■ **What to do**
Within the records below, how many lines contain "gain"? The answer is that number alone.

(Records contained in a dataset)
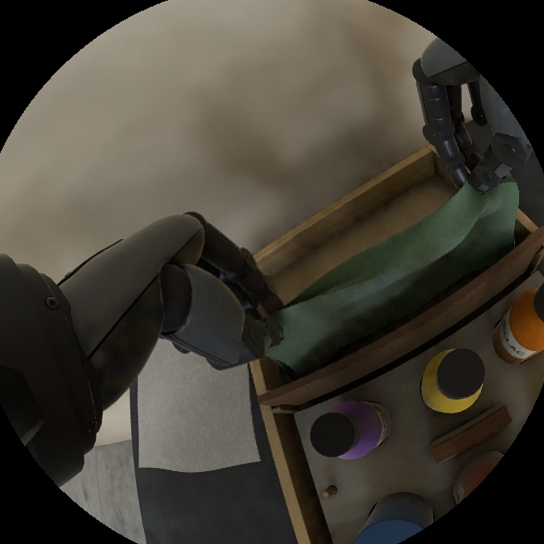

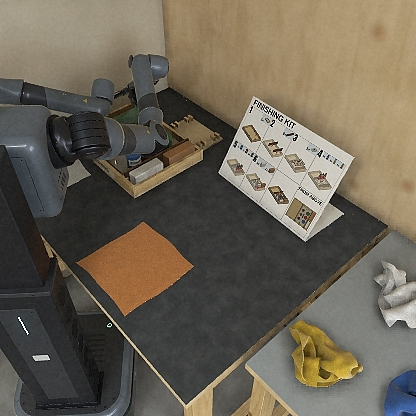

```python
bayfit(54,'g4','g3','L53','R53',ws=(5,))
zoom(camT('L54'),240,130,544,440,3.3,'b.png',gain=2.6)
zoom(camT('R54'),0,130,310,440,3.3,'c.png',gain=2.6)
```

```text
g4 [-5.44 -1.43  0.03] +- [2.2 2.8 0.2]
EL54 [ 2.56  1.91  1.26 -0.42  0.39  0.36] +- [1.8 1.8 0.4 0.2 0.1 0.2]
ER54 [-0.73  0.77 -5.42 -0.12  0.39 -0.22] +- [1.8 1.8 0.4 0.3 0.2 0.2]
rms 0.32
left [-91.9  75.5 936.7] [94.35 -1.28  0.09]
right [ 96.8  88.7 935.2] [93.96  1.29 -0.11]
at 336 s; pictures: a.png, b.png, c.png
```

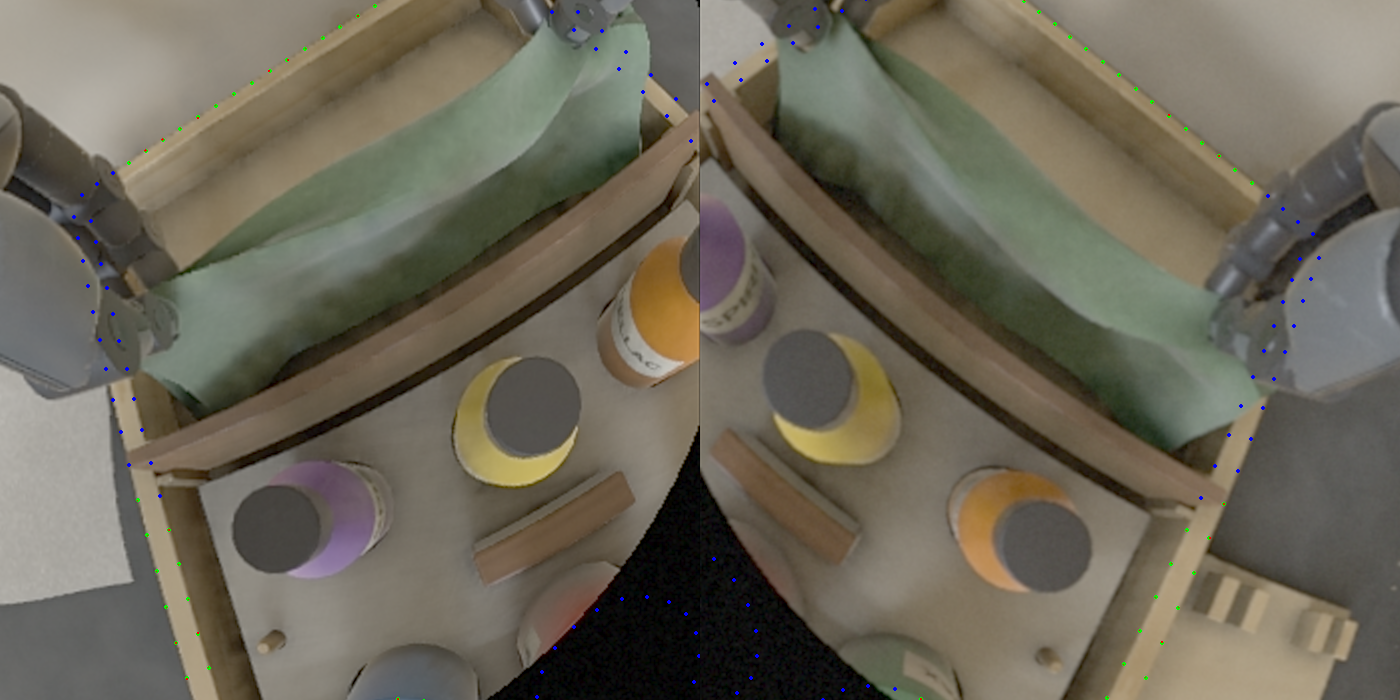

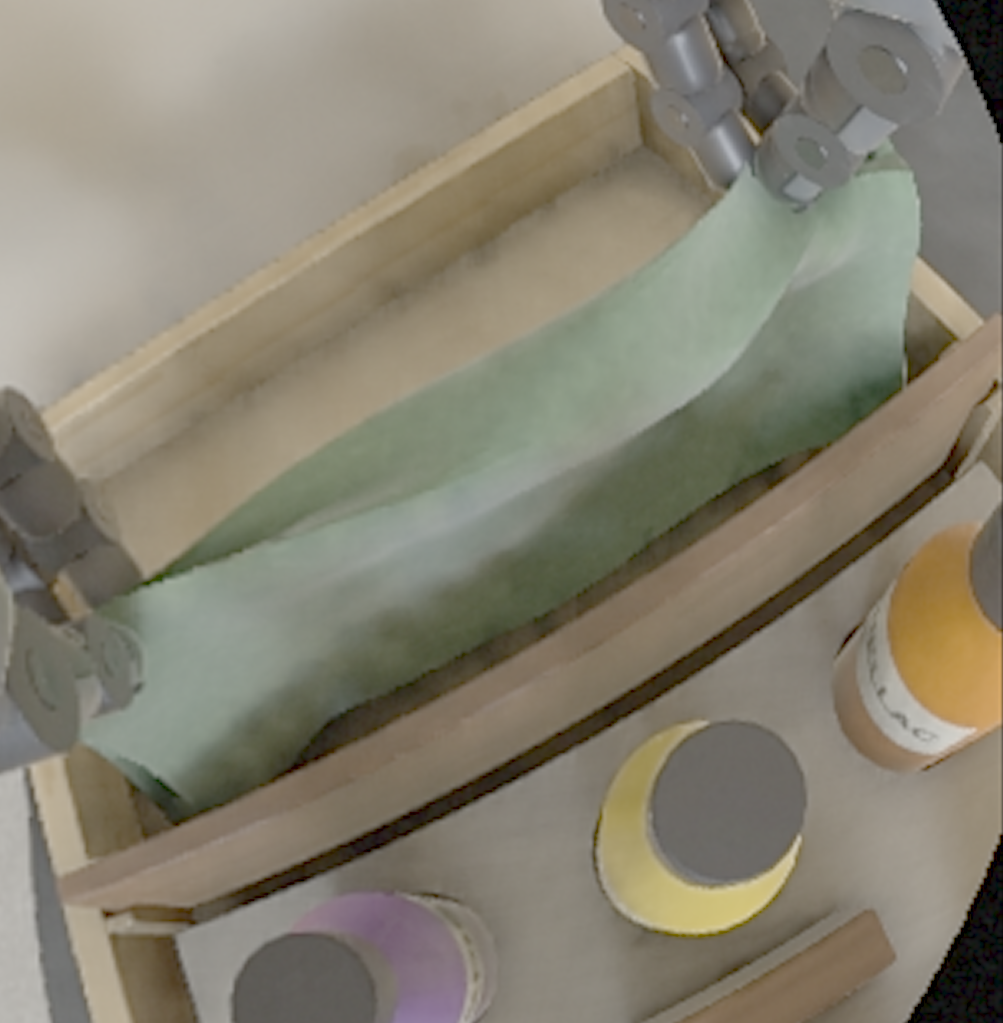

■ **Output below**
2